Hindley married, and his wife Frances had a son, Hareton, not long before she died of consumption (tuberculosis). Edgar Linton proposed to Catherine, and she accepted, but confessed to Ellen that:

It would degrade me to marry Heathcliff now, so he shall never know how I love him: and that, not because he's handsome, Nelly, but because he's more myself than I am. Whatever our souls are made of, his and mine are the same; and Linton's is as different as a moonbeam from lightning, or frost from fire.

Heathcliff disappeared on learning of Edgar's proposal. On his return three years later Catherine was overjoyed, but her husband was not impressed. Their subsequent fights drove Catherine into 'wicked rages' and she became ill.

Meanwhile, Isabella Linton had fallen in love with Heathcliff. She eloped with him, in spite of his warnings that he could be a brute, while the household was preoccupied with Catherine's health. She regretted her decision when she returned to live at Wuthering Heights with only Heathcliff, Hindley, Hareton and their servant Joseph for company.

When Catherine began to recover from illness, Heathcliff visited her one day while Edgar was out. The pair embraced and kissed and argued until Edgar returned home. Catherine then lost consciousness. At midnight she gave birth to a daughter, named Catherine. She died two hours later. In his grief, Heathcliff prayed to be haunted by her.

Isabella briefly returned to Thrushcross Grange a few days later, as Heathcliff had 'proceeded to murderous violence'. She fled towards London4 and had a son, named Linton. Hindley Earnshaw died soon afterwards, aged just 27. A drinker and gambler, he had become indebted to Heathcliff, so Heathcliff inherited Wuthering Heights.

The story was reflected in the second generation - Heathcliff treated Hindley's son Hareton as a servant. He arranged for Catherine Linton to marry his son (her cousin) Linton Heathcliff, 'a pale, delicate, effeminate boy' with fair hair like his mother's. When Linton died of consumption, all his property, and his wife's property, became Heathcliff's. Although Catherine had distrusted her cousin Hareton at first, they began to love each other, and they spent time together rambling over the moors, ending the cycle of revenge.


Dealing with themes of unhappy marriages, illness, death and revenge, as well as the passionate love/hate relationship of Catherine and Heathcliff, Wuthering Heights had a mixed reception at first, but has since become a classic novel. It has inspired numerous film adaptations5, a 1967 TV miniseries6, and a song of the same name by Kate Bush. It even inspired Heathcliff, a 1996 musical and 1997 TV movie starring Sir Cliff Richard in the title role.

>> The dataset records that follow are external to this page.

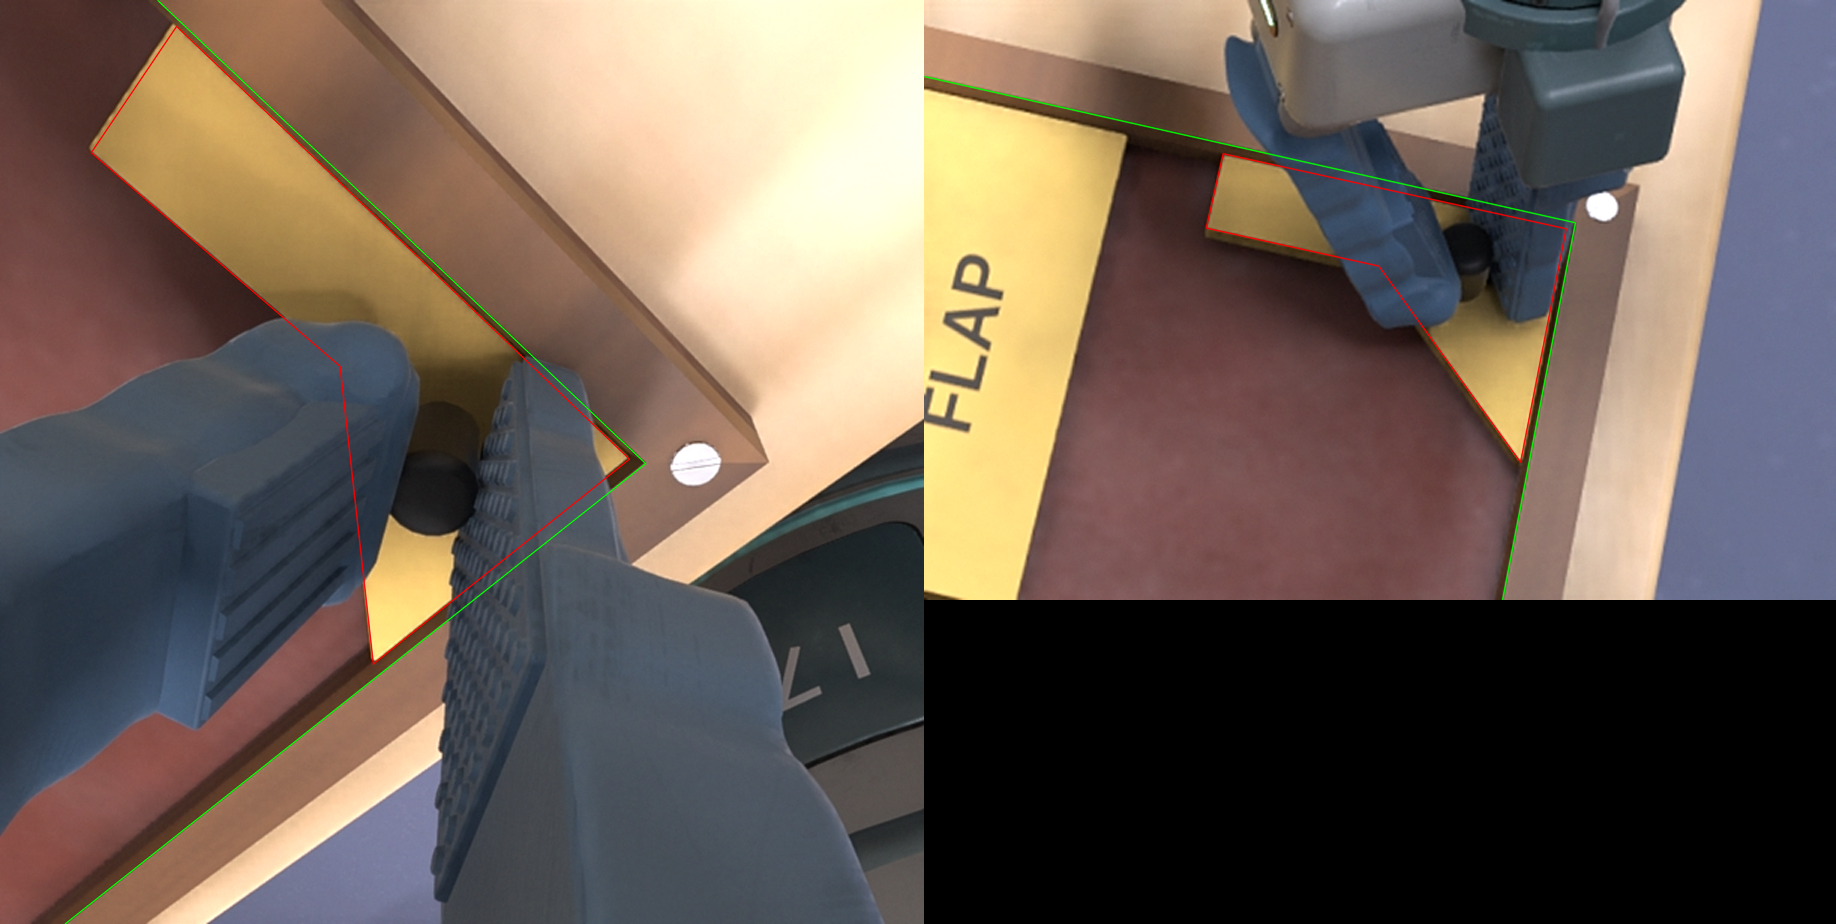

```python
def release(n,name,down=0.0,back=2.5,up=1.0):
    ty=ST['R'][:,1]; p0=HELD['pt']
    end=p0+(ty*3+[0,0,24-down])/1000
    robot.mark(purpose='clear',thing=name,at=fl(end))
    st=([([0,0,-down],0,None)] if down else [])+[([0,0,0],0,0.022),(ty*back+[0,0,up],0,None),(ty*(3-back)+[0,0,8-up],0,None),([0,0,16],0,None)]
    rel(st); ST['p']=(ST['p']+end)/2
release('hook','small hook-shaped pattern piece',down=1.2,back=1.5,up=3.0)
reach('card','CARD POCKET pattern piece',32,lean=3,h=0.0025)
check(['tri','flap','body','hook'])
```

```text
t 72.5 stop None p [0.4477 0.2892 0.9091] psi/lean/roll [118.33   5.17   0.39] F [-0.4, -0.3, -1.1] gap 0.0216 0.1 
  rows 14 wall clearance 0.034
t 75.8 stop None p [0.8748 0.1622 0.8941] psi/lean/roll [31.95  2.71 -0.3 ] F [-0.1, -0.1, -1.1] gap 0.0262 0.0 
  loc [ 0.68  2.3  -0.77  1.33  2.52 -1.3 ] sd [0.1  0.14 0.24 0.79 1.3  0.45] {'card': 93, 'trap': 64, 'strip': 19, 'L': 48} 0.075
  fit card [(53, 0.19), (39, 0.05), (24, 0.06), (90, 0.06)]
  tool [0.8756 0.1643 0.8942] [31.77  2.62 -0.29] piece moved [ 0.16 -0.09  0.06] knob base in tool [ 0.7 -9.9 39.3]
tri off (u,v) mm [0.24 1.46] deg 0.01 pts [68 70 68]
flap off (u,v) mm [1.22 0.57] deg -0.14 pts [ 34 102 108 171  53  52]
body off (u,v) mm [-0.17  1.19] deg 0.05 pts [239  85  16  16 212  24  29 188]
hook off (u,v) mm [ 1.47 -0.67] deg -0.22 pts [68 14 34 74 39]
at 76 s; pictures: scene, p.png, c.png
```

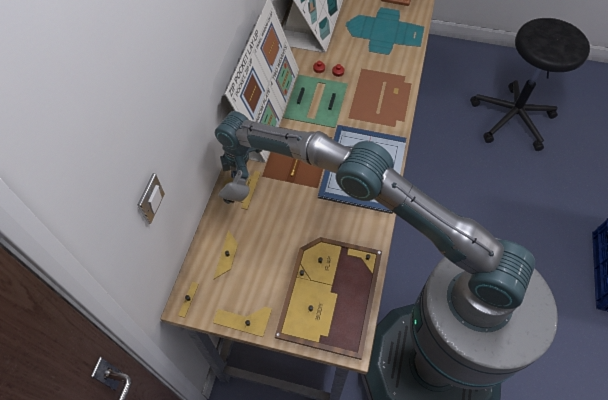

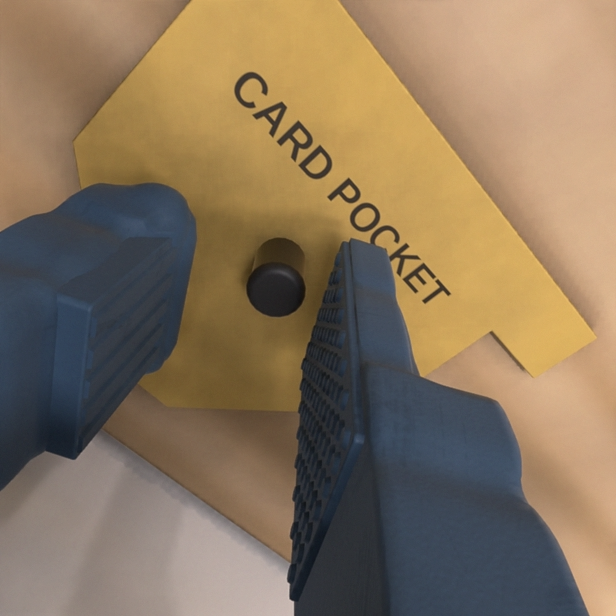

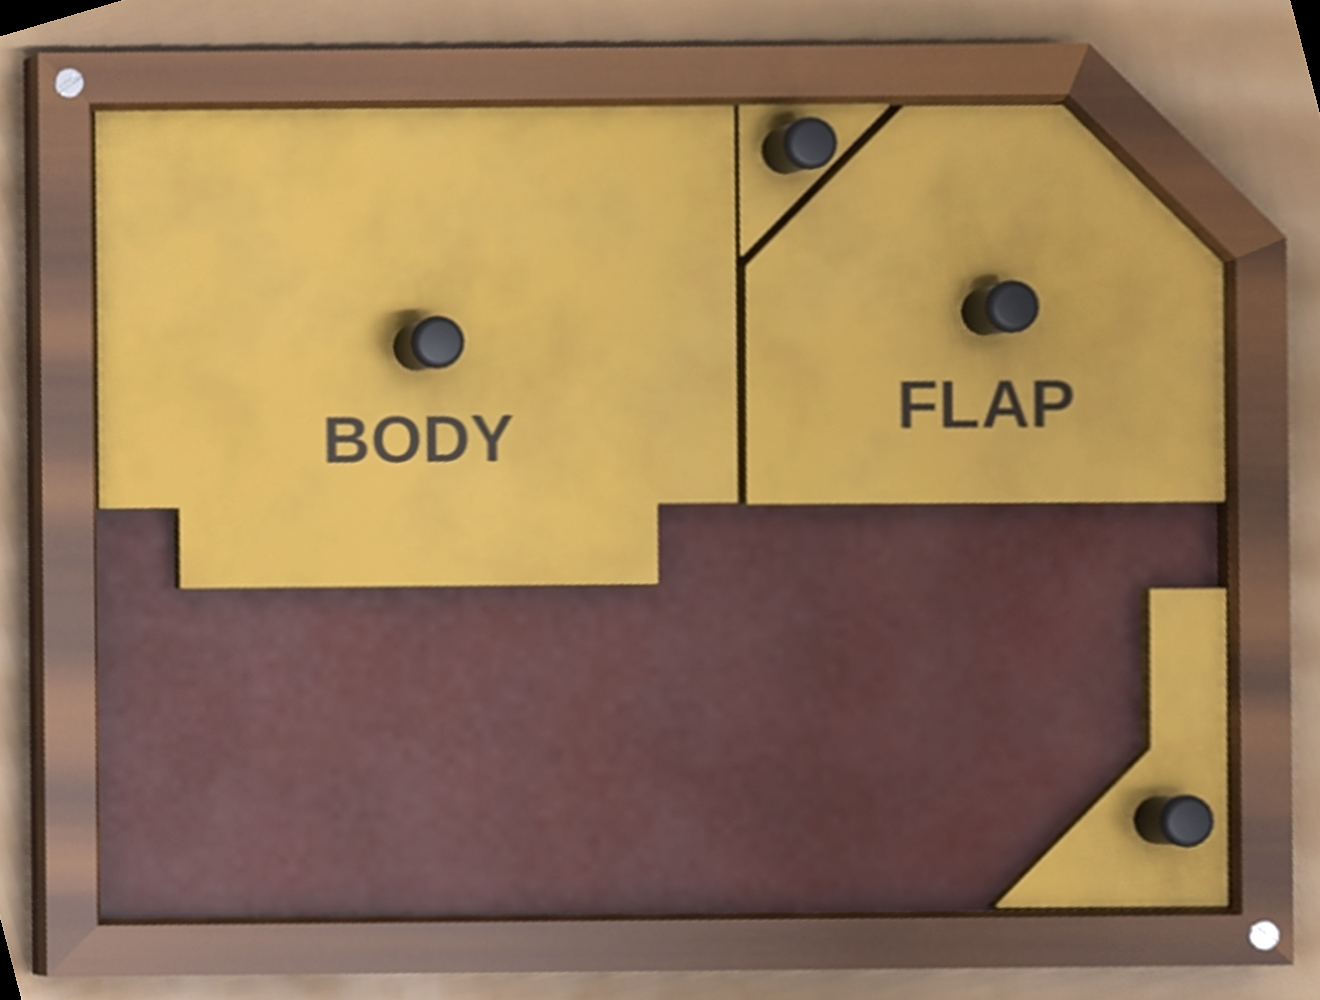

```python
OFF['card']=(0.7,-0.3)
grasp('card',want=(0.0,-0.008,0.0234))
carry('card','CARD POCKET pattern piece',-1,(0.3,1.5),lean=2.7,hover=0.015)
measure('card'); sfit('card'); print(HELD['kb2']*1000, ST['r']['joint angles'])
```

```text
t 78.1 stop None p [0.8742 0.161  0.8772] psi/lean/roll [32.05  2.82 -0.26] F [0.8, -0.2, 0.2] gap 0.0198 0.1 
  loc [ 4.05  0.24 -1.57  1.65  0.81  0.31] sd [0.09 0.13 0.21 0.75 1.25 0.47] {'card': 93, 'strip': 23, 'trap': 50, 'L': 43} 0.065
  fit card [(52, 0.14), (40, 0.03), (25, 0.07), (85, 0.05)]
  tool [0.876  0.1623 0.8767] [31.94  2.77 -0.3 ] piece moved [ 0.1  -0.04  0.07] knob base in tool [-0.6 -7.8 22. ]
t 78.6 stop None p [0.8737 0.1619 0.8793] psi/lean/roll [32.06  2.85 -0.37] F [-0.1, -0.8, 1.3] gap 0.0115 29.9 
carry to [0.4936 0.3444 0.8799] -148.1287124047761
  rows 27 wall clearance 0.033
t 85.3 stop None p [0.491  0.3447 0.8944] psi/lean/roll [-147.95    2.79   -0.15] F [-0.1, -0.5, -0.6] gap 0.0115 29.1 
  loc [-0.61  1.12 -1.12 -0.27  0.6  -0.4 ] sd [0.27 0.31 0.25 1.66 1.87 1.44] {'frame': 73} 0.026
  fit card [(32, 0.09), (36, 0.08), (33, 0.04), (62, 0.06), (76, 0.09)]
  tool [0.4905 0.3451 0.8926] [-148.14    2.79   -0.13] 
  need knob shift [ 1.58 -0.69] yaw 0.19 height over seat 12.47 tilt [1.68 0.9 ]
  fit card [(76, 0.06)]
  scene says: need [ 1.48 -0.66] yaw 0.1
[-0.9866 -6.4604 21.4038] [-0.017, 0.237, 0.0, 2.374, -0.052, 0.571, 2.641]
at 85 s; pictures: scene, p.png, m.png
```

[Heathcliff] got on to the bed. and wrenched open the lattice, bursting, as he pulled at it, into an uncontrollable passion of tears. 'Come in! come in!' he sobbed. 'Cathy, do come. Oh, do - once more! Oh! My heart's darling! Hear me this time, Catherine, at last!'
1Including managing their investments in the railways.2In 1846 he had an operation to remove cataracts from his eyes.3It is thought likely that Charlotte destroyed much of Anne's and Emily's writing after their deaths, as most of their work set in Gondal has also not been found.4This echoes the theme of Emily's sister Anne's novel The Tenant of Wildfell Hall - the tenant left her abusive husband to protect her child.5Including the 1939 version with Laurence Olivier and Merle Oberon that focused on Heathcliff's relationship with Catherine Earnshaw, and the 1992 version with Ralph Fiennes and Juliette Binoche that included both generations of the story.6Featuring Ian McShane and Angela Scoular.